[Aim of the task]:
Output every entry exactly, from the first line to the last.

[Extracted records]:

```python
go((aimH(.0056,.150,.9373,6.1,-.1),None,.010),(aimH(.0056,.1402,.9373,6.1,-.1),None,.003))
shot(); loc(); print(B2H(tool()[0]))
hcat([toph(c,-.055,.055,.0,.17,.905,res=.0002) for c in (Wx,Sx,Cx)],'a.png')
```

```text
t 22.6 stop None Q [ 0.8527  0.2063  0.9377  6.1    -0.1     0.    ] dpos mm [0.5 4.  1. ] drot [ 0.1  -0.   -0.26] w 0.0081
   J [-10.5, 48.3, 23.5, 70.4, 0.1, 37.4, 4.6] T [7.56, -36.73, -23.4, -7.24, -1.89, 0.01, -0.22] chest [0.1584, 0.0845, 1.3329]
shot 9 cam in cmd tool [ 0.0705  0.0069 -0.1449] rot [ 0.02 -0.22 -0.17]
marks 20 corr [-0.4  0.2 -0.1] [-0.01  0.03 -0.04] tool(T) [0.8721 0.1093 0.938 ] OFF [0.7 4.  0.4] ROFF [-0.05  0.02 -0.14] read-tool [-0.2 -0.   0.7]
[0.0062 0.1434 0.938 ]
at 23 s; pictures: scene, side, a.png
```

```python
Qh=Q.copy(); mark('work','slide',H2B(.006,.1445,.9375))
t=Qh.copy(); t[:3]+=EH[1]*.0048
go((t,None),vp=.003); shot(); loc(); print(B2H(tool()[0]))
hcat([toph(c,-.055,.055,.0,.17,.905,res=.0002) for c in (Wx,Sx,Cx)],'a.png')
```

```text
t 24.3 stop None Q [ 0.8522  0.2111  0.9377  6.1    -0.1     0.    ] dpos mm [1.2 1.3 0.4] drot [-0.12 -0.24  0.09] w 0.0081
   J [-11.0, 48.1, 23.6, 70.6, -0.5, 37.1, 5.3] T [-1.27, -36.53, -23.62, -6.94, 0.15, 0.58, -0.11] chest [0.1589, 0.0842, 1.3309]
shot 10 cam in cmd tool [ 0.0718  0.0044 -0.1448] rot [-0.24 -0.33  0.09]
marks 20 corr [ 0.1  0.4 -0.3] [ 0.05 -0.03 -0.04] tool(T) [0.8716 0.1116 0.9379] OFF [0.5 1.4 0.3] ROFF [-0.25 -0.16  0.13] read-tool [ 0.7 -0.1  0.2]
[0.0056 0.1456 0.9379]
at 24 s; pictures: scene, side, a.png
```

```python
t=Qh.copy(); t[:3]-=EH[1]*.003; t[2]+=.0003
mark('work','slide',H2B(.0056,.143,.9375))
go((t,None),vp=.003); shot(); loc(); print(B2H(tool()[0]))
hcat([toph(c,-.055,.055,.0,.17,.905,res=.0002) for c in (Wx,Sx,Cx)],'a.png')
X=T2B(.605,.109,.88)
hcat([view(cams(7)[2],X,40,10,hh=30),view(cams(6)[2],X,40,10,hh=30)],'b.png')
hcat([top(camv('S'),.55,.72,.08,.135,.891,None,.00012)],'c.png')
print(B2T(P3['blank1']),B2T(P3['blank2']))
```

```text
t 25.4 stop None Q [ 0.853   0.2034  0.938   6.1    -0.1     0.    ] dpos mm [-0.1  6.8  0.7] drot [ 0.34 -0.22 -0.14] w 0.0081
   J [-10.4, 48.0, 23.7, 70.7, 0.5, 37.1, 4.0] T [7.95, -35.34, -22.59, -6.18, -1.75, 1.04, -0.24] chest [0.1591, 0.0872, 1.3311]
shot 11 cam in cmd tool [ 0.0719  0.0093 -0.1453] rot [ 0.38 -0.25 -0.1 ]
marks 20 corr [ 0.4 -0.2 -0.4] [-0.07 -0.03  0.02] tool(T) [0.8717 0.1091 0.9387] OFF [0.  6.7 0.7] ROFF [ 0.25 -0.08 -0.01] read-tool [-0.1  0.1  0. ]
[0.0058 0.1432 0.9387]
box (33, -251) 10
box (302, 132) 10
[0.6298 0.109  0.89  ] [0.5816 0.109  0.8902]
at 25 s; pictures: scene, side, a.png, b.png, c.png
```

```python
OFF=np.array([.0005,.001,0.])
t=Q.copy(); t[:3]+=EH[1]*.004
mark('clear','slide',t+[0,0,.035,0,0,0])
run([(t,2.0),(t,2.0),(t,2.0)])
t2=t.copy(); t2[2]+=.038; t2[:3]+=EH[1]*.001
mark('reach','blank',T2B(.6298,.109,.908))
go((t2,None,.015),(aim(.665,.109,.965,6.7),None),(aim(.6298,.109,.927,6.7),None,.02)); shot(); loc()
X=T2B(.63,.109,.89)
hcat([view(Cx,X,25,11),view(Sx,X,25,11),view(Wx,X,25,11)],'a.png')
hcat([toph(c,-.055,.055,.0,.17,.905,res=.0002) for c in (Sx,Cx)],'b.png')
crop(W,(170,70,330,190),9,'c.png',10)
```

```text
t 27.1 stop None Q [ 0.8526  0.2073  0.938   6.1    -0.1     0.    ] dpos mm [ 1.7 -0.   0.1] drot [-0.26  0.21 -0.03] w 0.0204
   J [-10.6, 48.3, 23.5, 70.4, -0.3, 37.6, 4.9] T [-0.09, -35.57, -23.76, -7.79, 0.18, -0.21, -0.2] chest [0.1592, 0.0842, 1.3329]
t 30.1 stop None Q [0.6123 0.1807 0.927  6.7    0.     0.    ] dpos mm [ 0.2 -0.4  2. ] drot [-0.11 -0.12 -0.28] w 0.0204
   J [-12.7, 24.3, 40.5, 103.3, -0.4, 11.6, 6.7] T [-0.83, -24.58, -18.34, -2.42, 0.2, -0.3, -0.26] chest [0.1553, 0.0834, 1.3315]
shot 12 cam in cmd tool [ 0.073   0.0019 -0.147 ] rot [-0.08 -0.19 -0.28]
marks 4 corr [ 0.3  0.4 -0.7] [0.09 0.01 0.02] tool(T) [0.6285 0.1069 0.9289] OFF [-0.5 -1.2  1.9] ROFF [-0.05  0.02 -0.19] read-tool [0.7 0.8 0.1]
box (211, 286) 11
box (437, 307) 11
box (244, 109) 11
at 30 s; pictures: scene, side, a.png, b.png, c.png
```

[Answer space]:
```python
go((aimH(.0056,.150,.9373,6.1,-.1),None,.010),(aimH(.0056,.1402,.9373,6.1,-.1),None,.003))
shot(); loc(); print(B2H(tool()[0]))
hcat([toph(c,-.055,.055,.0,.17,.905,res=.0002) for c in (Wx,Sx,Cx)],'a.png')
```

```text
t 22.6 stop None Q [ 0.8527  0.2063  0.9377  6.1    -0.1     0.    ] dpos mm [0.5 4.  1. ] drot [ 0.1  -0.   -0.26] w 0.0081
   J [-10.5, 48.3, 23.5, 70.4, 0.1, 37.4, 4.6] T [7.56, -36.73, -23.4, -7.24, -1.89, 0.01, -0.22] chest [0.1584, 0.0845, 1.3329]
shot 9 cam in cmd tool [ 0.0705  0.0069 -0.1449] rot [ 0.02 -0.22 -0.17]
marks 20 corr [-0.4  0.2 -0.1] [-0.01  0.03 -0.04] tool(T) [0.8721 0.1093 0.938 ] OFF [0.7 4.  0.4] ROFF [-0.05  0.02 -0.14] read-tool [-0.2 -0.   0.7]
[0.0062 0.1434 0.938 ]
at 23 s; pictures: scene, side, a.png
```

```python
Qh=Q.copy(); mark('work','slide',H2B(.006,.1445,.9375))
t=Qh.copy(); t[:3]+=EH[1]*.0048
go((t,None),vp=.003); shot(); loc(); print(B2H(tool()[0]))
hcat([toph(c,-.055,.055,.0,.17,.905,res=.0002) for c in (Wx,Sx,Cx)],'a.png')
```

```text
t 24.3 stop None Q [ 0.8522  0.2111  0.9377  6.1    -0.1     0.    ] dpos mm [1.2 1.3 0.4] drot [-0.12 -0.24  0.09] w 0.0081
   J [-11.0, 48.1, 23.6, 70.6, -0.5, 37.1, 5.3] T [-1.27, -36.53, -23.62, -6.94, 0.15, 0.58, -0.11] chest [0.1589, 0.0842, 1.3309]
shot 10 cam in cmd tool [ 0.0718  0.0044 -0.1448] rot [-0.24 -0.33  0.09]
marks 20 corr [ 0.1  0.4 -0.3] [ 0.05 -0.03 -0.04] tool(T) [0.8716 0.1116 0.9379] OFF [0.5 1.4 0.3] ROFF [-0.25 -0.16  0.13] read-tool [ 0.7 -0.1  0.2]
[0.0056 0.1456 0.9379]
at 24 s; pictures: scene, side, a.png
```

```python
t=Qh.copy(); t[:3]-=EH[1]*.003; t[2]+=.0003
mark('work','slide',H2B(.0056,.143,.9375))
go((t,None),vp=.003); shot(); loc(); print(B2H(tool()[0]))
hcat([toph(c,-.055,.055,.0,.17,.905,res=.0002) for c in (Wx,Sx,Cx)],'a.png')
X=T2B(.605,.109,.88)
hcat([view(cams(7)[2],X,40,10,hh=30),view(cams(6)[2],X,40,10,hh=30)],'b.png')
hcat([top(camv('S'),.55,.72,.08,.135,.891,None,.00012)],'c.png')
print(B2T(P3['blank1']),B2T(P3['blank2']))
```

```text
t 25.4 stop None Q [ 0.853   0.2034  0.938   6.1    -0.1     0.    ] dpos mm [-0.1  6.8  0.7] drot [ 0.34 -0.22 -0.14] w 0.0081
   J [-10.4, 48.0, 23.7, 70.7, 0.5, 37.1, 4.0] T [7.95, -35.34, -22.59, -6.18, -1.75, 1.04, -0.24] chest [0.1591, 0.0872, 1.3311]
shot 11 cam in cmd tool [ 0.0719  0.0093 -0.1453] rot [ 0.38 -0.25 -0.1 ]
marks 20 corr [ 0.4 -0.2 -0.4] [-0.07 -0.03  0.02] tool(T) [0.8717 0.1091 0.9387] OFF [0.  6.7 0.7] ROFF [ 0.25 -0.08 -0.01] read-tool [-0.1  0.1  0. ]
[0.0058 0.1432 0.9387]
box (33, -251) 10
box (302, 132) 10
[0.6298 0.109  0.89  ] [0.5816 0.109  0.8902]
at 25 s; pictures: scene, side, a.png, b.png, c.png
```

```python
OFF=np.array([.0005,.001,0.])
t=Q.copy(); t[:3]+=EH[1]*.004
mark('clear','slide',t+[0,0,.035,0,0,0])
run([(t,2.0),(t,2.0),(t,2.0)])
t2=t.copy(); t2[2]+=.038; t2[:3]+=EH[1]*.001
mark('reach','blank',T2B(.6298,.109,.908))
go((t2,None,.015),(aim(.665,.109,.965,6.7),None),(aim(.6298,.109,.927,6.7),None,.02)); shot(); loc()
X=T2B(.63,.109,.89)
hcat([view(Cx,X,25,11),view(Sx,X,25,11),view(Wx,X,25,11)],'a.png')
hcat([toph(c,-.055,.055,.0,.17,.905,res=.0002) for c in (Sx,Cx)],'b.png')
crop(W,(170,70,330,190),9,'c.png',10)
```

```text
t 27.1 stop None Q [ 0.8526  0.2073  0.938   6.1    -0.1     0.    ] dpos mm [ 1.7 -0.   0.1] drot [-0.26  0.21 -0.03] w 0.0204
   J [-10.6, 48.3, 23.5, 70.4, -0.3, 37.6, 4.9] T [-0.09, -35.57, -23.76, -7.79, 0.18, -0.21, -0.2] chest [0.1592, 0.0842, 1.3329]
t 30.1 stop None Q [0.6123 0.1807 0.927  6.7    0.     0.    ] dpos mm [ 0.2 -0.4  2. ] drot [-0.11 -0.12 -0.28] w 0.0204
   J [-12.7, 24.3, 40.5, 103.3, -0.4, 11.6, 6.7] T [-0.83, -24.58, -18.34, -2.42, 0.2, -0.3, -0.26] chest [0.1553, 0.0834, 1.3315]
shot 12 cam in cmd tool [ 0.073   0.0019 -0.147 ] rot [-0.08 -0.19 -0.28]
marks 4 corr [ 0.3  0.4 -0.7] [0.09 0.01 0.02] tool(T) [0.6285 0.1069 0.9289] OFF [-0.5 -1.2  1.9] ROFF [-0.05  0.02 -0.19] read-tool [0.7 0.8 0.1]
box (211, 286) 11
box (437, 307) 11
box (244, 109) 11
at 30 s; pictures: scene, side, a.png, b.png, c.png
```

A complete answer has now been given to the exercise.